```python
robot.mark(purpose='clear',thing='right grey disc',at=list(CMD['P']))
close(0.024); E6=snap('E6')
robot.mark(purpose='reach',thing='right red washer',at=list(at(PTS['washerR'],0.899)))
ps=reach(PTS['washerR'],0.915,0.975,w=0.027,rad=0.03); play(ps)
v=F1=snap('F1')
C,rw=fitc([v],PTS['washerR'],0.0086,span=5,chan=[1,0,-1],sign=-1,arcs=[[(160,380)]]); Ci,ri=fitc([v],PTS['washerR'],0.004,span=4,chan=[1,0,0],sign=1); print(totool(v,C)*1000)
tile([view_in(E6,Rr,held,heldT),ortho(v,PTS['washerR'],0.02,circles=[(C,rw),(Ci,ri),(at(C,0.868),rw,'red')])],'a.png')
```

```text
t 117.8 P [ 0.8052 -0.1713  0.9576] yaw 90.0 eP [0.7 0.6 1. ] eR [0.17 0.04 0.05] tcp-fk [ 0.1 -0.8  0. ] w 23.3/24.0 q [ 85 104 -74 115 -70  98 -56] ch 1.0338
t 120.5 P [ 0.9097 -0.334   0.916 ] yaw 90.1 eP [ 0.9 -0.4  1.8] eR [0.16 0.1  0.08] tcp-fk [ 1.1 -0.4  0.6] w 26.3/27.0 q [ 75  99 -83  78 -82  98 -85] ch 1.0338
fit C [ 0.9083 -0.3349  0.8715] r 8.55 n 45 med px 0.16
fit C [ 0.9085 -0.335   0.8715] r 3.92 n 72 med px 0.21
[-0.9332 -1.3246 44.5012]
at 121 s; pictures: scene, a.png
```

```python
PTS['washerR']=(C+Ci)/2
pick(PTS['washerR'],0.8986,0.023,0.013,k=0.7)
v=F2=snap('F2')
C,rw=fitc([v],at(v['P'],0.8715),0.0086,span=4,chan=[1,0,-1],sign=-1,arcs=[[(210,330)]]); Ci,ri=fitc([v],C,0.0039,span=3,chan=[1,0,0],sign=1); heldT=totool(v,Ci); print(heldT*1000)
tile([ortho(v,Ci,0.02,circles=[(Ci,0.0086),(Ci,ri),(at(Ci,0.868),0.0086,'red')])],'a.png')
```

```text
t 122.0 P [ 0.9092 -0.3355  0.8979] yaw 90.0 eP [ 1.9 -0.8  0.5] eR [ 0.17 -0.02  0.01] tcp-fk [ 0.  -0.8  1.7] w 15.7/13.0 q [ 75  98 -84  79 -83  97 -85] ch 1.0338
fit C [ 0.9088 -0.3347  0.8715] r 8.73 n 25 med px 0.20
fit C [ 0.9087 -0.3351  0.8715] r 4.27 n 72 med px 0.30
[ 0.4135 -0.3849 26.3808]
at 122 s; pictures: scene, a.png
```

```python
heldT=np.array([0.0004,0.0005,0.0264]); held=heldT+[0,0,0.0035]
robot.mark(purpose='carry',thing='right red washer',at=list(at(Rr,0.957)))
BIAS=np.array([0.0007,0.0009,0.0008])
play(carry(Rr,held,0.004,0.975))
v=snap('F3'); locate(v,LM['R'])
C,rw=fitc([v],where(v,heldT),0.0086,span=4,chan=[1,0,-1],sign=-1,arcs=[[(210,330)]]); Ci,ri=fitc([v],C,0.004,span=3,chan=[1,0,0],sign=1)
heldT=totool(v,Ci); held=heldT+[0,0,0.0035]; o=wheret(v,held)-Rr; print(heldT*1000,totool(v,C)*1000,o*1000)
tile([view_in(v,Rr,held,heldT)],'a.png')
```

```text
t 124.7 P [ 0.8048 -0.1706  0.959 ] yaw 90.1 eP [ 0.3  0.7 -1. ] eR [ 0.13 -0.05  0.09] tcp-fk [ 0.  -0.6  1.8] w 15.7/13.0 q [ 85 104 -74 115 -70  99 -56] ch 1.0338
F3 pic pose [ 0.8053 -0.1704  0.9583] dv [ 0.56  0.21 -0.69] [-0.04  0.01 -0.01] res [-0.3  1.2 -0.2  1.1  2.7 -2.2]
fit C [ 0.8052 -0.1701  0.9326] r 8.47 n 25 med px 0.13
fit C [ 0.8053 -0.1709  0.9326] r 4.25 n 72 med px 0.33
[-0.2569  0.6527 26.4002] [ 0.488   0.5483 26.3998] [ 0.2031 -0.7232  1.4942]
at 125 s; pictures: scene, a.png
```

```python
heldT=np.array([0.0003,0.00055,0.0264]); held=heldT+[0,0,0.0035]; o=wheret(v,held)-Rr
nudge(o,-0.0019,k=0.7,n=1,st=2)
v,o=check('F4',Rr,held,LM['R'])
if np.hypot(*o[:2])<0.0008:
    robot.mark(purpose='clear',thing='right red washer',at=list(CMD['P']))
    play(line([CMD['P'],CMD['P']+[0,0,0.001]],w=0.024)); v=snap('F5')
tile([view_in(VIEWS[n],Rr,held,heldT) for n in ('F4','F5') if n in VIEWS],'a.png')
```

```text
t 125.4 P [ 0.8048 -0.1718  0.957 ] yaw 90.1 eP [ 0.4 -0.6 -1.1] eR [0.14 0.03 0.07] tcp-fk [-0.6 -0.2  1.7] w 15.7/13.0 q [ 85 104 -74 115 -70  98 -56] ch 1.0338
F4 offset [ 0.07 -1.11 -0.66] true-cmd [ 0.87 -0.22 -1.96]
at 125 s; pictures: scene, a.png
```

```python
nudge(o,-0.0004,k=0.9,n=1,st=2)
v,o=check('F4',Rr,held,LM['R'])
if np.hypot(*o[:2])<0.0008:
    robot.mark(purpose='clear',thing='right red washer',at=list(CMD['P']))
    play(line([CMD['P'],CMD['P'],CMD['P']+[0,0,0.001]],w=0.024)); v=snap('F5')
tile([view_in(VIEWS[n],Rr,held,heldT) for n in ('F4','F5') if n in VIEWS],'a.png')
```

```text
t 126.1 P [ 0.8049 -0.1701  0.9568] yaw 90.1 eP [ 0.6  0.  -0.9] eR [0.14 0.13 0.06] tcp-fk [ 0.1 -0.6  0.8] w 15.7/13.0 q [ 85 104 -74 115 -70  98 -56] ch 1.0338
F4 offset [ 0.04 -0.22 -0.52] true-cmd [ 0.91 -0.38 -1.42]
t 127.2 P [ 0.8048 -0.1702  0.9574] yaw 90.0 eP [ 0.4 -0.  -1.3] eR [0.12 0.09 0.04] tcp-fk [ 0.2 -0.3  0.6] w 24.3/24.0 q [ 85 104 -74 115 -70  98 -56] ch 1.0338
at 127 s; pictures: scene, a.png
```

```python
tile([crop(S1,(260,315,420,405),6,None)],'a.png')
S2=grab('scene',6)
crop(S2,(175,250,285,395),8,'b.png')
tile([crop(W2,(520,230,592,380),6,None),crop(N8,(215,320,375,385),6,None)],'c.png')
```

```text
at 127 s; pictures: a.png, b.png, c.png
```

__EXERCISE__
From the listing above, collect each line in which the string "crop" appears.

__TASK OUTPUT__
tile([crop(S1,(260,315,420,405),6,None)],'a.png')
crop(S2,(175,250,285,395),8,'b.png')
tile([crop(W2,(520,230,592,380),6,None),crop(N8,(215,320,375,385),6,None)],'c.png')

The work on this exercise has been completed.